Fast forward five years and Auditor General Karen Hogan suggested that the chatbot that was present on 13 CRA web pages still has a lot of learning to do.
“Charlie’s responses tended to be brief, offering limited context and minimal additional information,” reads Hogan’s scathing report on CRA’s call centres published in October .
“We found that Charlie provided accurate answers in only 2 out of the 6 questions we asked it, while the other public web-based conversational artificial intelligence tools answered 5 out of 6 questions accurately.”
The finding stunned Liberal MP Anthony Housefather, who asked Hogan at the time “how is it that the government’s tool specialized for the CRA is worse than the average tool that anyone else can access anywhere?”
While reviews of Charlie the Chatbot at its inception suggested the tool was somewhat unimpressive , the cost to develop and maintain it were not.
New documents tabled in Parliament this week reveal that taxpayers paid over $18 million since fiscal year 2018-2019 to develop and operate Charlie the Chatbot, with the bulk of spending beginning with its wide-scale launch in 2021-2022.
The agency says the bulk of that cost is salaries ($13.67 million), though that doesn’t include costs related to employee benefits and travel if necessary for the project. Another $3.21 million was spent on IT consultants for the project.
“Obviously, it’s a lot of taxpayer money,” said Conservative national revenue critic Gérard Deltell. “We have to recognize that 33 per cent, it’s not satisfactory at all.”
Over its nearly six years of existence, people have started over seven million “conversations” with Charlie and asked over 18 million questions, the agency said.
The document also confirms that the CRA’s chatbot has struggled to provide consistently accurate information.
The agency said there was a period where the measured “accuracy threshold” of the tool was 70 per cent, suggesting it offered inaccurate responses to the CRA’s testers 30 per cent of the time.
In November, the agency upgraded Charlie to a generative AI chatbot (closer to ChatGPT) that could respond to more questions.
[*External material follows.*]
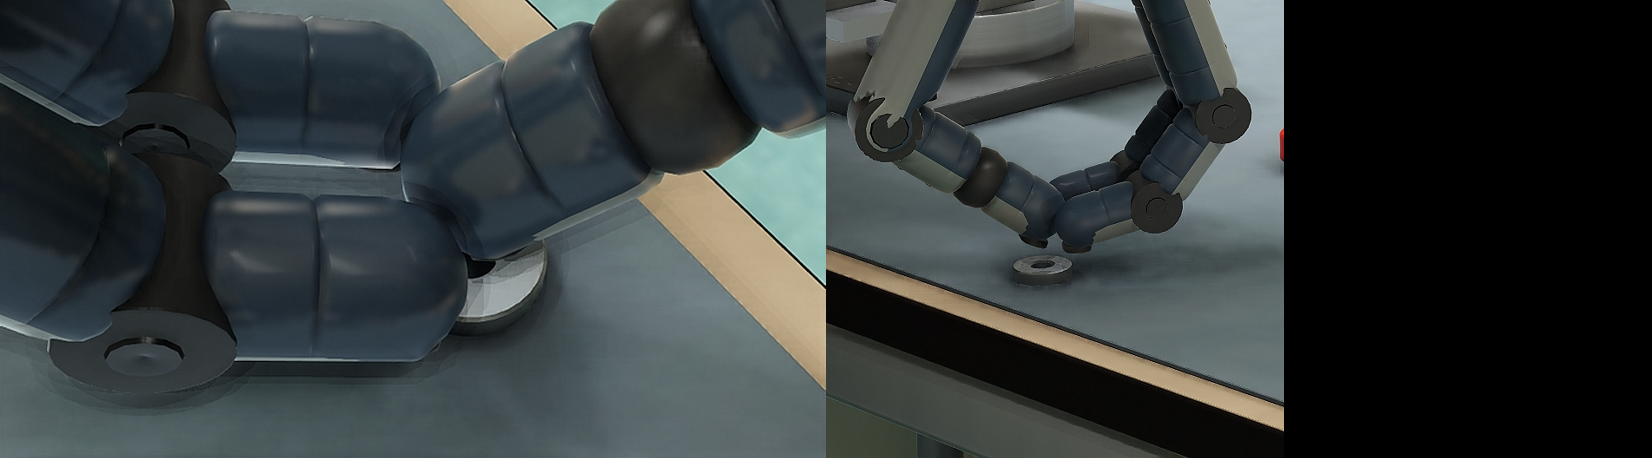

The agency says pre-release testing of AI Charlie suggested an accuracy rate of “approximately 90%.”
But “the exact number of questions the Generative Artificial Intelligence chatbot has answered correctly cannot be precisely determined without conducting a comprehensive review of all interaction transcripts,” the CRA added.
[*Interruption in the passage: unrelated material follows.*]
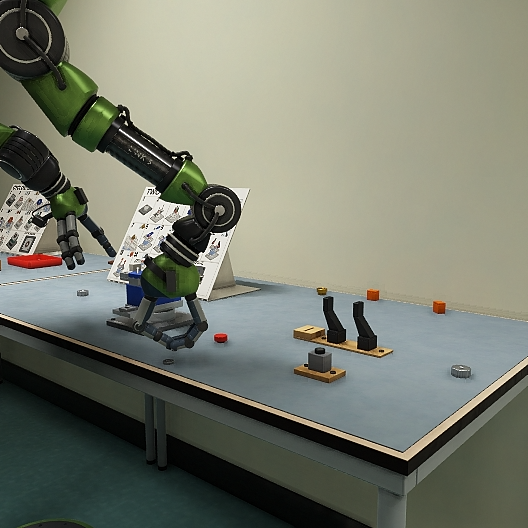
The data provided by the tax agency to Parliamentarians also suggests users come to Charlie with a very wide range of questions.
This year, Charlie was asked hundreds of thousands of questions on individual taxes in the months leading up to the April 30 filing deadline. Between February and April, it was also asked over 430,000 questions about the agency’s “electronic services.”
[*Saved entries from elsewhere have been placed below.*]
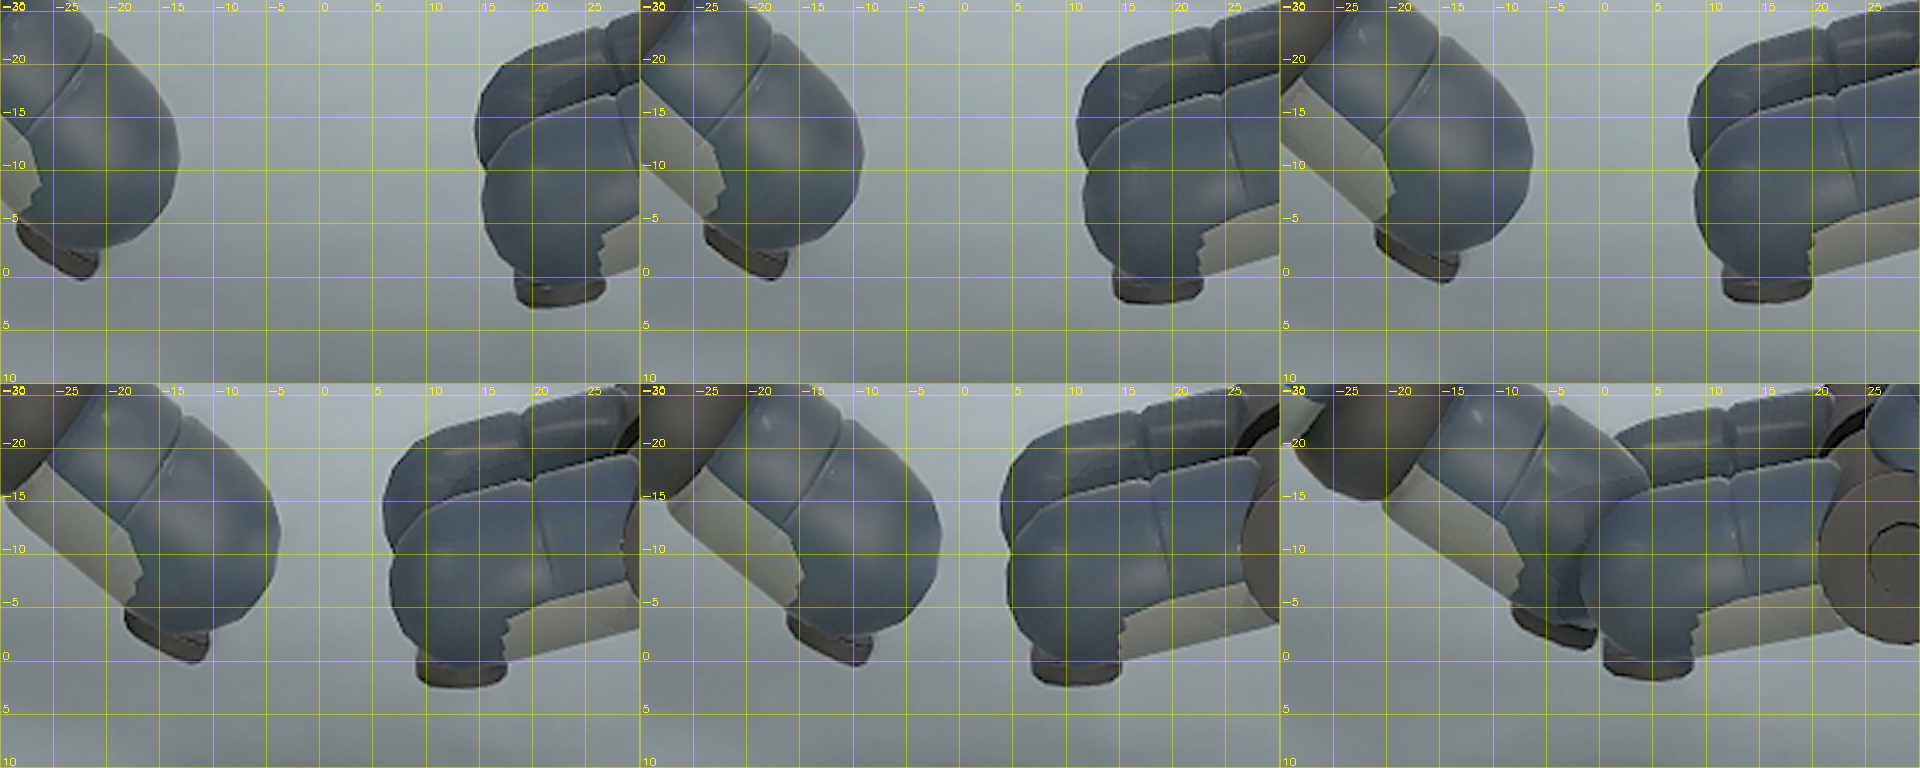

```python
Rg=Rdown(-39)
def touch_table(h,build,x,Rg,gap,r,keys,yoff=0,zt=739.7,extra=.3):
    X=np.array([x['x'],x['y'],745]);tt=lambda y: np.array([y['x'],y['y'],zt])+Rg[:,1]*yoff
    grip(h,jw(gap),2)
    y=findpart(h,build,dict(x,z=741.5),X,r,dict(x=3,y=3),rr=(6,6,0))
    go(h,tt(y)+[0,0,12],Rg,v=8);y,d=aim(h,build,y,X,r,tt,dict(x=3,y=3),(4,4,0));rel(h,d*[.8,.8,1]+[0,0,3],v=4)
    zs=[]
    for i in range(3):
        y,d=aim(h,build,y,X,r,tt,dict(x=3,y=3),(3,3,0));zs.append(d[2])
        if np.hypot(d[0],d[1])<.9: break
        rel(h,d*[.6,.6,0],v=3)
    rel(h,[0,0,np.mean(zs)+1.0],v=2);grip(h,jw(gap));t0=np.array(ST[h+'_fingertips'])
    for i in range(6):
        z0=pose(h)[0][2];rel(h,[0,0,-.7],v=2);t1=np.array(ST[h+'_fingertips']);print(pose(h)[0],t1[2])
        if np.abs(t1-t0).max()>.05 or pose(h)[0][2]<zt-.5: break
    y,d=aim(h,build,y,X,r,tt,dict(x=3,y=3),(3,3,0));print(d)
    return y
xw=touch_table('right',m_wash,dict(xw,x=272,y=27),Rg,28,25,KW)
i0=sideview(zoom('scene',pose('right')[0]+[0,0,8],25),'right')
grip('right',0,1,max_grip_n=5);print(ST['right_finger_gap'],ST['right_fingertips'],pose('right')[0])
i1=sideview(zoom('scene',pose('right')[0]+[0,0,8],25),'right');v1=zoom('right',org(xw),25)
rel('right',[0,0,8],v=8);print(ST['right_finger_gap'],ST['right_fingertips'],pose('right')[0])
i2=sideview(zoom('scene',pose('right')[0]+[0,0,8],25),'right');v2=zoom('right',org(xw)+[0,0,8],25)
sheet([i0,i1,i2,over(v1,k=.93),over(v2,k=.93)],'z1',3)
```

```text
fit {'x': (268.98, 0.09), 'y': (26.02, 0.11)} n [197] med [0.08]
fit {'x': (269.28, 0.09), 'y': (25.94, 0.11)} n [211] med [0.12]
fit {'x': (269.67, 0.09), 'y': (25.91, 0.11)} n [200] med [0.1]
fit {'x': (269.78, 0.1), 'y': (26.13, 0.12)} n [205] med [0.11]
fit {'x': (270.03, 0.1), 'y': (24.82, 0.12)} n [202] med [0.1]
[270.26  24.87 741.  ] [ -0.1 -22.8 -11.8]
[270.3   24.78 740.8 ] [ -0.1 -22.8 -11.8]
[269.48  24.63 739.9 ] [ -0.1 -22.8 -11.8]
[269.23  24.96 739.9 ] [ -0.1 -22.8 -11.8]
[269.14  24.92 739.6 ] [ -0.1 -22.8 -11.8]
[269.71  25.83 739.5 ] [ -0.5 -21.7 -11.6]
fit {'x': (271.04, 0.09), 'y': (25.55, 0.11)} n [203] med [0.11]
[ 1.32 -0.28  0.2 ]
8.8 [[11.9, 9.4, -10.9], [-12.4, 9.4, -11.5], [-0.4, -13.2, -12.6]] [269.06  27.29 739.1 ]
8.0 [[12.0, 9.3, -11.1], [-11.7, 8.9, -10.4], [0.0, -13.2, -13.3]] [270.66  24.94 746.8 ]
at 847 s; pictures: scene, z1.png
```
Charlie also received thousands of interactions this year about business income tax, benefits and credits, updating personal information, tax balances, payments and how to contact the agency.
In 2024, Charlie received nearly 180,000 interactions categorized as “chit chat.”
On Thursday, the CRA released the results of its “100-day service improvement plan” demanded by Finance Minister François-Philippe Champagne.
The agency said it doubled its responsiveness during the fall thanks in part to rehiring or extending the contracts of over 1,200 call centre employees and improving some digital services including Charlie the Chatbot.
“The GenAI chatbot beta can now answer a wider range of questions, including more complex ones for businesses, such as tax credits and compliance information,” reads a press release .
A spokesperson for the CRA did not answer questions by deadline about the cost of the chatbot at a time when developing such AI-powered tools is increasingly cheaper thanks to proliferating large-language model tools (such as ChatGPT).
National Post asked Charlie the Chatbot to explain why it cost $18 million to create and maintain, but the chatbot demurred.
“The context provided does not include specific information about the $18 million cost to create and maintain the CRA’s GenAI chatbot beta or any other system,” it responded while advising to contact the CRA.